La comedia frívola, de boulevard –o vaudeville, si queréis–, que eligió doña Blanquita para inaugurar su teatro es muy divertida y sólo pretende entretener. Trata de las complicaciones a que dan lugar unas cuantas nalgadas que como castigo a travesuras de niña traviesa y malcriada, da a su joven mujer un marido de costumbres corrientes, complicaciones que están a punto de derribar un gobierno –esto sólo puede ocurrir en París o en alguna opereta vienesa–, y que acaban por afianzarlo, todo porque una hábil reportera encuentra la forma de explicar a satisfacción de todos el regocijado suceso que da ocasión a una serie de situaciones alegres y divertidas, en las que intervienen tipos, fuera de la realidad como corresponde al tema, de lo más pintoresco. Para dar al lector una idea del argumento sería preciso contarlo con la gracia picaresca de un Paul de Kock, porque eso es La Fessee, un cuento picante muy bien teatralizado.

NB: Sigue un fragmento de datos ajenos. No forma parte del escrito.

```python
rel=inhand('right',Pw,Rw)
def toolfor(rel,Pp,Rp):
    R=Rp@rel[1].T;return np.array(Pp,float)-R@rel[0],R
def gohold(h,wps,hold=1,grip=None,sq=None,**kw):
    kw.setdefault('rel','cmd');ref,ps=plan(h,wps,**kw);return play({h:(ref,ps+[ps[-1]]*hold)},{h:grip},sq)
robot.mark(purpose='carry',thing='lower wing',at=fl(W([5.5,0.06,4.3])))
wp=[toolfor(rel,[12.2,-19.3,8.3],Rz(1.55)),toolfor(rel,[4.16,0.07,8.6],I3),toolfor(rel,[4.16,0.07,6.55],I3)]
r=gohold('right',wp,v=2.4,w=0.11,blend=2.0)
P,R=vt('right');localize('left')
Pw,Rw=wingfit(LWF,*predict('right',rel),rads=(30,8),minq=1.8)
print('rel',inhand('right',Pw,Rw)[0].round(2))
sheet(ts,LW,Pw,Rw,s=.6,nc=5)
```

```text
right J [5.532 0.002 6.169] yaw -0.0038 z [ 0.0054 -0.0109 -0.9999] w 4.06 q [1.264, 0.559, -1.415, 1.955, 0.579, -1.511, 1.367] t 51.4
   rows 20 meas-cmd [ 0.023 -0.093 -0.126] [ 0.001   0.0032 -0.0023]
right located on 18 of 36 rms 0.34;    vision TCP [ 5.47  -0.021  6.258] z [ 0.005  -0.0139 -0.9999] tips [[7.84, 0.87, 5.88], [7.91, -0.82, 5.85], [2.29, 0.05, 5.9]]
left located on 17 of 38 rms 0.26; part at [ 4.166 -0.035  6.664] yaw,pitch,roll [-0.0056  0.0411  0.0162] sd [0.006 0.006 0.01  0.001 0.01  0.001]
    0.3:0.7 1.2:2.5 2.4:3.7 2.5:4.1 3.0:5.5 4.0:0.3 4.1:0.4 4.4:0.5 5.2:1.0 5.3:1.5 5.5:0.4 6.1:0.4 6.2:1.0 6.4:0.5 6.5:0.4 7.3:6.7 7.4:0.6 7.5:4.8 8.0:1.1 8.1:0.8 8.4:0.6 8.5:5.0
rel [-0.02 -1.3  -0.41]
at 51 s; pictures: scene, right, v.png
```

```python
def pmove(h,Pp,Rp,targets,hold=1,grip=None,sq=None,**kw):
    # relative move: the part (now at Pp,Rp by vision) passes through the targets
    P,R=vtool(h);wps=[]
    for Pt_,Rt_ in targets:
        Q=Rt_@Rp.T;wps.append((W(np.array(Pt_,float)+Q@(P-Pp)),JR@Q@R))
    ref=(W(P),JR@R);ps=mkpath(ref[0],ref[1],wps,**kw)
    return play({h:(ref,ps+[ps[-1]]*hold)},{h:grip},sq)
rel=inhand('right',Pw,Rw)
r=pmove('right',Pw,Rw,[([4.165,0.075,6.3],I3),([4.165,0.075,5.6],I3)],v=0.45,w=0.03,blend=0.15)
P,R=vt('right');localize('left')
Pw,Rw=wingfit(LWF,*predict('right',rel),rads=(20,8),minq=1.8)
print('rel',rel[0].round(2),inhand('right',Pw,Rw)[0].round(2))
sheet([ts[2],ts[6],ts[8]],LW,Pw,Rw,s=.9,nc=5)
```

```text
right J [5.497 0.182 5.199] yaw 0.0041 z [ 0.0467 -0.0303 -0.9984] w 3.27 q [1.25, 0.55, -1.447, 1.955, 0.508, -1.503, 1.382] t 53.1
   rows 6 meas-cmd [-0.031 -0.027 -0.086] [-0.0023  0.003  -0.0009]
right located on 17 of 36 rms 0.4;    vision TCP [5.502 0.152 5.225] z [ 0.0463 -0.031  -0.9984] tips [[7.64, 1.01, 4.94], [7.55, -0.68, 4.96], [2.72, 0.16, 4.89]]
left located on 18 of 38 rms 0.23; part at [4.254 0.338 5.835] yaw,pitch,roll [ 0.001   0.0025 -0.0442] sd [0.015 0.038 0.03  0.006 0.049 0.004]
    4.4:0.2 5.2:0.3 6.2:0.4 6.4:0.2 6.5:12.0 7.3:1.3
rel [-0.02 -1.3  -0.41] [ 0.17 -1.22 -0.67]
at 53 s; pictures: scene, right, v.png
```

El director Víctor Moya, debe estar satisfecho del resultado que obtuvo con La Fessee. Hay que tener en cuenta en lugar preferente la traducción, de Eleazar Canale, fiel al original, hablada en lenguaje frívolo y fácil sin que se pierda uno solo de sus chistes al cambiar de idioma, si el aire frívolo y de fina caricatura que en ningún momento levanta del suelo basuras ni hace remolinos de dudoso gusto. En seguida, el acierto para elegir a los intérpretes masculinos. Los tres principales: Miguel Manzano, Alfredo Varela y Leopoldo Ortín crean con indudable flexibilidad los caracteres cómicos en choque. Cada uno aborda su personaje, y no sabría el cronista a quien poner delante de los otros dos, pero conviene destacar al más novel de los tres –Ortín–, porque los otros dos, Manzano y Varela, son auténticas fieras de la escena. Cuando encuentran un personaje y quieren estar bien no hay quien los mejore. La señora Castejón está fuera de edad, pero como es también excelente intérprete, se le ve en su puesto de actriz cómica al lado de Manzano, Varela y Ortín: Insuperable modista de sí misma, luce espléndidos modelos, y su habilidad para administrar recursos en la escena para hacerse notar la mantiene siempre en el primer plano de la atención. Carmen Cortés, también fuera de edad sólo que al revés, revela, al fin, lo buena actriz que siempre ha sido, y luce también tan inteligente, como hermosa y bien vestida. Berta Lomelí, muy bien vestida también –por el modista más caro del momento– logra una discreta interpretación de su personaje, el único que tiene sentido común en la comedia de Letraz, y completan con discreción el conjunto Libertad Ongay, Yolanda Moro y Alfonso Fernández. La escenografía de Farina del mejor gusto, como el mobiliario.

La inauguración del teatro de bolsillo Bon Soir –está en París 10 a la vuelta de Paseo de la Reforma– puede considerarse como el éxito frívolo del año.